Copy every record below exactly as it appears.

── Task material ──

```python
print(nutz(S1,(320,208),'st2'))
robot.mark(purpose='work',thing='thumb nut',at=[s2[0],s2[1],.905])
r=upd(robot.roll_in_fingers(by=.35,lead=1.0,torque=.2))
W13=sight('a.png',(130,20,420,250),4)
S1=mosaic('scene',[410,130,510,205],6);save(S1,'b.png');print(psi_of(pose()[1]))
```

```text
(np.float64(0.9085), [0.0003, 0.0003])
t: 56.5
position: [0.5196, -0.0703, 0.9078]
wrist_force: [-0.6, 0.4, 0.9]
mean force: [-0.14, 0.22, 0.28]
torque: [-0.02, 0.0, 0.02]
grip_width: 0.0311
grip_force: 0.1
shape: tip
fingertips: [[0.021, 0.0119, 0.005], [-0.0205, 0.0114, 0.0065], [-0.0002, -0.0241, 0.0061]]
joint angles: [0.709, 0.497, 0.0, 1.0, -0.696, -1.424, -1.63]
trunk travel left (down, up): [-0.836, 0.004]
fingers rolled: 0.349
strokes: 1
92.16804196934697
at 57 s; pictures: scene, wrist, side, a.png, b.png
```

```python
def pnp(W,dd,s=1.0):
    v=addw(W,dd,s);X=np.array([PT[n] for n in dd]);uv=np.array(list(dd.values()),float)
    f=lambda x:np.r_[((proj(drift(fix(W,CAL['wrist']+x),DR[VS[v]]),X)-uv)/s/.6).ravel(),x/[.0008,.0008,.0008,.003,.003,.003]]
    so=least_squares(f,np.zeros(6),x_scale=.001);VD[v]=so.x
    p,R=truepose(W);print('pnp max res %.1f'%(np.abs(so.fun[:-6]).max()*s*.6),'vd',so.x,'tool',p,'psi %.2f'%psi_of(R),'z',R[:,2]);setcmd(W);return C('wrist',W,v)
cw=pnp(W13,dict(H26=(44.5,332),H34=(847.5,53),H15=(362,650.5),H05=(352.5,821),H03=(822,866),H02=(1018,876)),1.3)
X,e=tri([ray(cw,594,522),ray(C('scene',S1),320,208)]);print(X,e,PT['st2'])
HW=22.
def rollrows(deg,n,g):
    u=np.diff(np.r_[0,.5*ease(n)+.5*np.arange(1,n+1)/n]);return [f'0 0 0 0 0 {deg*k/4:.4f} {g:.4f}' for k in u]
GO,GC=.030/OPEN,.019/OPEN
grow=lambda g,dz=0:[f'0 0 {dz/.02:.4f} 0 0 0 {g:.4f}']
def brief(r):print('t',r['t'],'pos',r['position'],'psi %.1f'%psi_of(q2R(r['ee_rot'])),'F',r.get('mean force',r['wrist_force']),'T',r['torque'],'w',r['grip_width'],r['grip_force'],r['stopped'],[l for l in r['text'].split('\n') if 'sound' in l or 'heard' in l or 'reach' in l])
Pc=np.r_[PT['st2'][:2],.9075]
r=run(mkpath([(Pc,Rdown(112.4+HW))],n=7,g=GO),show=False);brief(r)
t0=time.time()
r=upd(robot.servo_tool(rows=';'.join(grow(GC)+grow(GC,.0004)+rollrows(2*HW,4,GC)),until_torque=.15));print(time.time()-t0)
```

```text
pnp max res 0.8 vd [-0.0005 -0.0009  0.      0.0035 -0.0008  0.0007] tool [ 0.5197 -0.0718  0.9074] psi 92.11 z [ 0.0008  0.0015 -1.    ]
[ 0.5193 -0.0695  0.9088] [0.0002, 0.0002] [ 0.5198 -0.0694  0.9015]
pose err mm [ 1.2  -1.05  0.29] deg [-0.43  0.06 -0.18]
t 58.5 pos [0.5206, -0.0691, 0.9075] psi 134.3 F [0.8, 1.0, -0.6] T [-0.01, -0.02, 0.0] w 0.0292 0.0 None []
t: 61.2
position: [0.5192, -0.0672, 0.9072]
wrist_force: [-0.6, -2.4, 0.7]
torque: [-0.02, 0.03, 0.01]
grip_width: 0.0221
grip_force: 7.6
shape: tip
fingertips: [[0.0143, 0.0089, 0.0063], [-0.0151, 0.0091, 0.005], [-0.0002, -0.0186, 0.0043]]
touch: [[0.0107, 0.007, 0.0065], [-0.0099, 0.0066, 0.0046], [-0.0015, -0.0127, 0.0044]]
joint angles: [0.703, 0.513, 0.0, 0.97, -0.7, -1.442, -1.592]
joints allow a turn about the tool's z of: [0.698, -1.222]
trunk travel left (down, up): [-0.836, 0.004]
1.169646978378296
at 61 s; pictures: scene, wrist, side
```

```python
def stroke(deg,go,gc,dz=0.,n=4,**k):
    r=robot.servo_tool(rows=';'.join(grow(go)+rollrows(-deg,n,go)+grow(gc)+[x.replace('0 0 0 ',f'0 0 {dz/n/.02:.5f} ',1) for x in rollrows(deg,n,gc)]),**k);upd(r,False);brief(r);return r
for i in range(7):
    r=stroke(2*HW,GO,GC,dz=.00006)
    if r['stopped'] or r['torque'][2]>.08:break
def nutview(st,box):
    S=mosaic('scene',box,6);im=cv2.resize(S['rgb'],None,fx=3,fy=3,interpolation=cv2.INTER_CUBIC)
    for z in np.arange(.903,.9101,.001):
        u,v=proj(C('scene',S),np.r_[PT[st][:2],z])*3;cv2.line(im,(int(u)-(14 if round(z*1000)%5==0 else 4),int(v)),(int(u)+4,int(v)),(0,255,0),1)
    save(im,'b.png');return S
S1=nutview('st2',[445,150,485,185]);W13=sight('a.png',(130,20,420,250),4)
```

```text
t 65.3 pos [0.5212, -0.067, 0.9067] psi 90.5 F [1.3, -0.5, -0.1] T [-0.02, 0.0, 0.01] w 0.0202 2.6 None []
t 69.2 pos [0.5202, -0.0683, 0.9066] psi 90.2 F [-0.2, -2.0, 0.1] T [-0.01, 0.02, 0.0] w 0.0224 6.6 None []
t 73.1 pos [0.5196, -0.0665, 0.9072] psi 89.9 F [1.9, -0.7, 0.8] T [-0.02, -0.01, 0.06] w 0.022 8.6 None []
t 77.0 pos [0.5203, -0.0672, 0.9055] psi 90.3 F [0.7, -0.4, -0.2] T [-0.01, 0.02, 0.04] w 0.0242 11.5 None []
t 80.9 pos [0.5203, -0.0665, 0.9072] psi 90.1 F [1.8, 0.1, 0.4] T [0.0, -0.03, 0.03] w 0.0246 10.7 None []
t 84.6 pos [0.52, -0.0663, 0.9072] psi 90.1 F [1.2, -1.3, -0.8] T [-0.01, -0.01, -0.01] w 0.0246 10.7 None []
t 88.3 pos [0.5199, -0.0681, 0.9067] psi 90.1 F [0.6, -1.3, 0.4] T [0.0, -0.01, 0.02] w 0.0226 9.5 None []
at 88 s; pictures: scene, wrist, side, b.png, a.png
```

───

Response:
```python
print(nutz(S1,(320,208),'st2'))
robot.mark(purpose='work',thing='thumb nut',at=[s2[0],s2[1],.905])
r=upd(robot.roll_in_fingers(by=.35,lead=1.0,torque=.2))
W13=sight('a.png',(130,20,420,250),4)
S1=mosaic('scene',[410,130,510,205],6);save(S1,'b.png');print(psi_of(pose()[1]))
```

```text
(np.float64(0.9085), [0.0003, 0.0003])
t: 56.5
position: [0.5196, -0.0703, 0.9078]
wrist_force: [-0.6, 0.4, 0.9]
mean force: [-0.14, 0.22, 0.28]
torque: [-0.02, 0.0, 0.02]
grip_width: 0.0311
grip_force: 0.1
shape: tip
fingertips: [[0.021, 0.0119, 0.005], [-0.0205, 0.0114, 0.0065], [-0.0002, -0.0241, 0.0061]]
joint angles: [0.709, 0.497, 0.0, 1.0, -0.696, -1.424, -1.63]
trunk travel left (down, up): [-0.836, 0.004]
fingers rolled: 0.349
strokes: 1
92.16804196934697
at 57 s; pictures: scene, wrist, side, a.png, b.png
```

```python
def pnp(W,dd,s=1.0):
    v=addw(W,dd,s);X=np.array([PT[n] for n in dd]);uv=np.array(list(dd.values()),float)
    f=lambda x:np.r_[((proj(drift(fix(W,CAL['wrist']+x),DR[VS[v]]),X)-uv)/s/.6).ravel(),x/[.0008,.0008,.0008,.003,.003,.003]]
    so=least_squares(f,np.zeros(6),x_scale=.001);VD[v]=so.x
    p,R=truepose(W);print('pnp max res %.1f'%(np.abs(so.fun[:-6]).max()*s*.6),'vd',so.x,'tool',p,'psi %.2f'%psi_of(R),'z',R[:,2]);setcmd(W);return C('wrist',W,v)
cw=pnp(W13,dict(H26=(44.5,332),H34=(847.5,53),H15=(362,650.5),H05=(352.5,821),H03=(822,866),H02=(1018,876)),1.3)
X,e=tri([ray(cw,594,522),ray(C('scene',S1),320,208)]);print(X,e,PT['st2'])
HW=22.
def rollrows(deg,n,g):
    u=np.diff(np.r_[0,.5*ease(n)+.5*np.arange(1,n+1)/n]);return [f'0 0 0 0 0 {deg*k/4:.4f} {g:.4f}' for k in u]
GO,GC=.030/OPEN,.019/OPEN
grow=lambda g,dz=0:[f'0 0 {dz/.02:.4f} 0 0 0 {g:.4f}']
def brief(r):print('t',r['t'],'pos',r['position'],'psi %.1f'%psi_of(q2R(r['ee_rot'])),'F',r.get('mean force',r['wrist_force']),'T',r['torque'],'w',r['grip_width'],r['grip_force'],r['stopped'],[l for l in r['text'].split('\n') if 'sound' in l or 'heard' in l or 'reach' in l])
Pc=np.r_[PT['st2'][:2],.9075]
r=run(mkpath([(Pc,Rdown(112.4+HW))],n=7,g=GO),show=False);brief(r)
t0=time.time()
r=upd(robot.servo_tool(rows=';'.join(grow(GC)+grow(GC,.0004)+rollrows(2*HW,4,GC)),until_torque=.15));print(time.time()-t0)
```

```text
pnp max res 0.8 vd [-0.0005 -0.0009  0.      0.0035 -0.0008  0.0007] tool [ 0.5197 -0.0718  0.9074] psi 92.11 z [ 0.0008  0.0015 -1.    ]
[ 0.5193 -0.0695  0.9088] [0.0002, 0.0002] [ 0.5198 -0.0694  0.9015]
pose err mm [ 1.2  -1.05  0.29] deg [-0.43  0.06 -0.18]
t 58.5 pos [0.5206, -0.0691, 0.9075] psi 134.3 F [0.8, 1.0, -0.6] T [-0.01, -0.02, 0.0] w 0.0292 0.0 None []
t: 61.2
position: [0.5192, -0.0672, 0.9072]
wrist_force: [-0.6, -2.4, 0.7]
torque: [-0.02, 0.03, 0.01]
grip_width: 0.0221
grip_force: 7.6
shape: tip
fingertips: [[0.0143, 0.0089, 0.0063], [-0.0151, 0.0091, 0.005], [-0.0002, -0.0186, 0.0043]]
touch: [[0.0107, 0.007, 0.0065], [-0.0099, 0.0066, 0.0046], [-0.0015, -0.0127, 0.0044]]
joint angles: [0.703, 0.513, 0.0, 0.97, -0.7, -1.442, -1.592]
joints allow a turn about the tool's z of: [0.698, -1.222]
trunk travel left (down, up): [-0.836, 0.004]
1.169646978378296
at 61 s; pictures: scene, wrist, side
```

```python
def stroke(deg,go,gc,dz=0.,n=4,**k):
    r=robot.servo_tool(rows=';'.join(grow(go)+rollrows(-deg,n,go)+grow(gc)+[x.replace('0 0 0 ',f'0 0 {dz/n/.02:.5f} ',1) for x in rollrows(deg,n,gc)]),**k);upd(r,False);brief(r);return r
for i in range(7):
    r=stroke(2*HW,GO,GC,dz=.00006)
    if r['stopped'] or r['torque'][2]>.08:break
def nutview(st,box):
    S=mosaic('scene',box,6);im=cv2.resize(S['rgb'],None,fx=3,fy=3,interpolation=cv2.INTER_CUBIC)
    for z in np.arange(.903,.9101,.001):
        u,v=proj(C('scene',S),np.r_[PT[st][:2],z])*3;cv2.line(im,(int(u)-(14 if round(z*1000)%5==0 else 4),int(v)),(int(u)+4,int(v)),(0,255,0),1)
    save(im,'b.png');return S
S1=nutview('st2',[445,150,485,185]);W13=sight('a.png',(130,20,420,250),4)
```

```text
t 65.3 pos [0.5212, -0.067, 0.9067] psi 90.5 F [1.3, -0.5, -0.1] T [-0.02, 0.0, 0.01] w 0.0202 2.6 None []
t 69.2 pos [0.5202, -0.0683, 0.9066] psi 90.2 F [-0.2, -2.0, 0.1] T [-0.01, 0.02, 0.0] w 0.0224 6.6 None []
t 73.1 pos [0.5196, -0.0665, 0.9072] psi 89.9 F [1.9, -0.7, 0.8] T [-0.02, -0.01, 0.06] w 0.022 8.6 None []
t 77.0 pos [0.5203, -0.0672, 0.9055] psi 90.3 F [0.7, -0.4, -0.2] T [-0.01, 0.02, 0.04] w 0.0242 11.5 None []
t 80.9 pos [0.5203, -0.0665, 0.9072] psi 90.1 F [1.8, 0.1, 0.4] T [0.0, -0.03, 0.03] w 0.0246 10.7 None []
t 84.6 pos [0.52, -0.0663, 0.9072] psi 90.1 F [1.2, -1.3, -0.8] T [-0.01, -0.01, -0.01] w 0.0246 10.7 None []
t 88.3 pos [0.5199, -0.0681, 0.9067] psi 90.1 F [0.6, -1.3, 0.4] T [0.0, -0.01, 0.02] w 0.0226 9.5 None []
at 88 s; pictures: scene, wrist, side, b.png, a.png
```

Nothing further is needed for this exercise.